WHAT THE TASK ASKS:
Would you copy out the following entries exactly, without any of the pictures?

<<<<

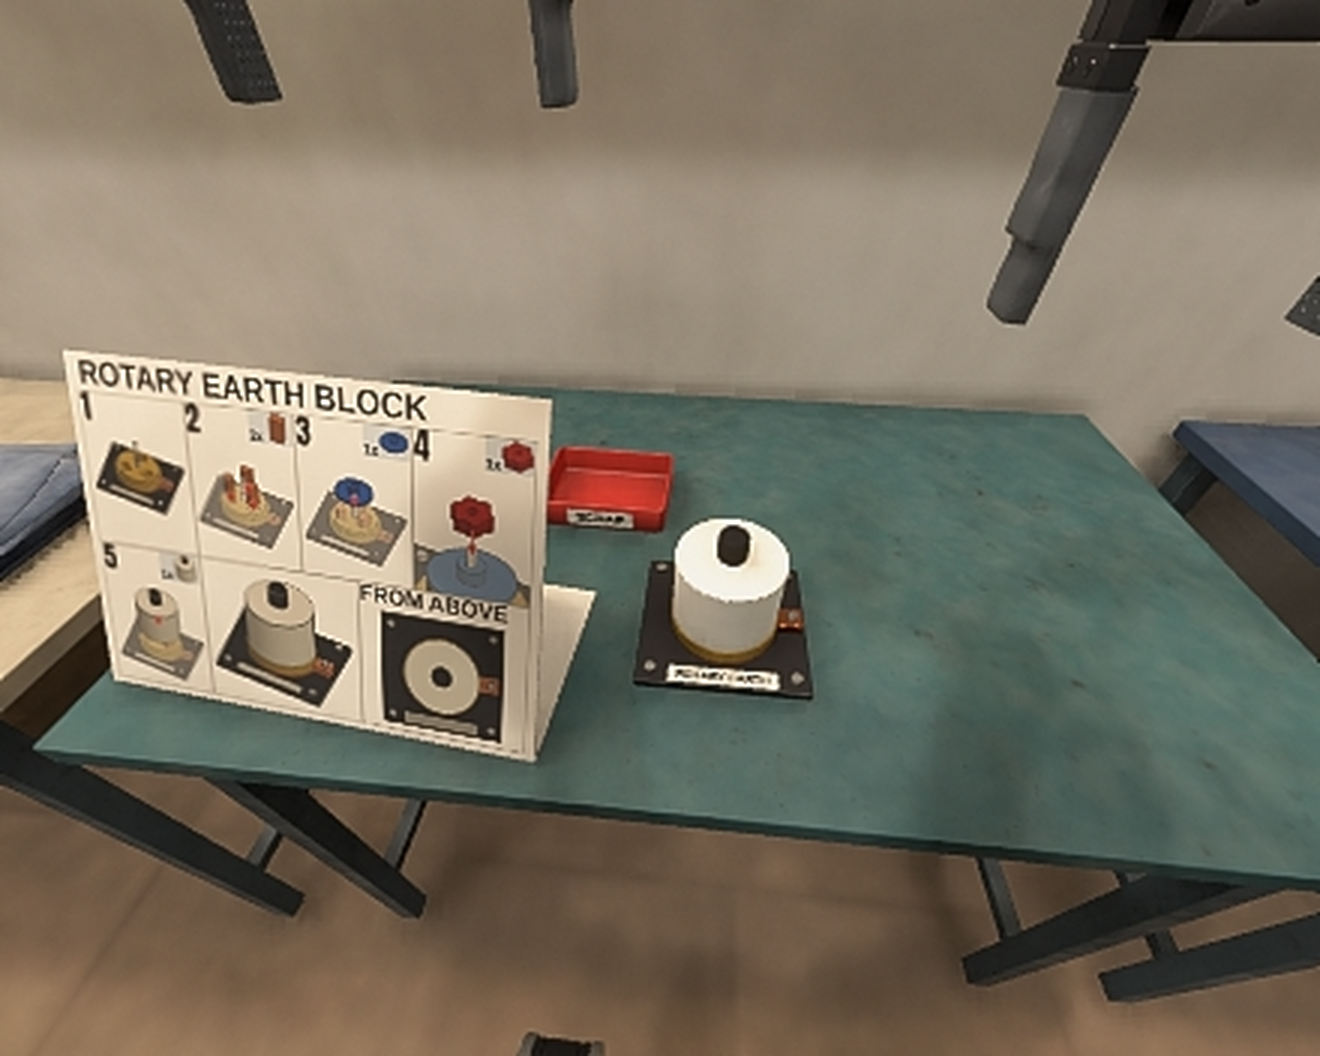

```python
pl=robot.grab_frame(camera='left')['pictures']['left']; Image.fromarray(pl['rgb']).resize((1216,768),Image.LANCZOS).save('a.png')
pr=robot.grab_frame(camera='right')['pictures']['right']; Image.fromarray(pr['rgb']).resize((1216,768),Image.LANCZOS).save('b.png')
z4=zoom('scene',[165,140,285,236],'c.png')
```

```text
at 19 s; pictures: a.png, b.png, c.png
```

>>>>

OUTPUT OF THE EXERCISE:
```python
pl=robot.grab_frame(camera='left')['pictures']['left']; Image.fromarray(pl['rgb']).resize((1216,768),Image.LANCZOS).save('a.png')
pr=robot.grab_frame(camera='right')['pictures']['right']; Image.fromarray(pr['rgb']).resize((1216,768),Image.LANCZOS).save('b.png')
z4=zoom('scene',[165,140,285,236],'c.png')
```

```text
at 19 s; pictures: a.png, b.png, c.png
```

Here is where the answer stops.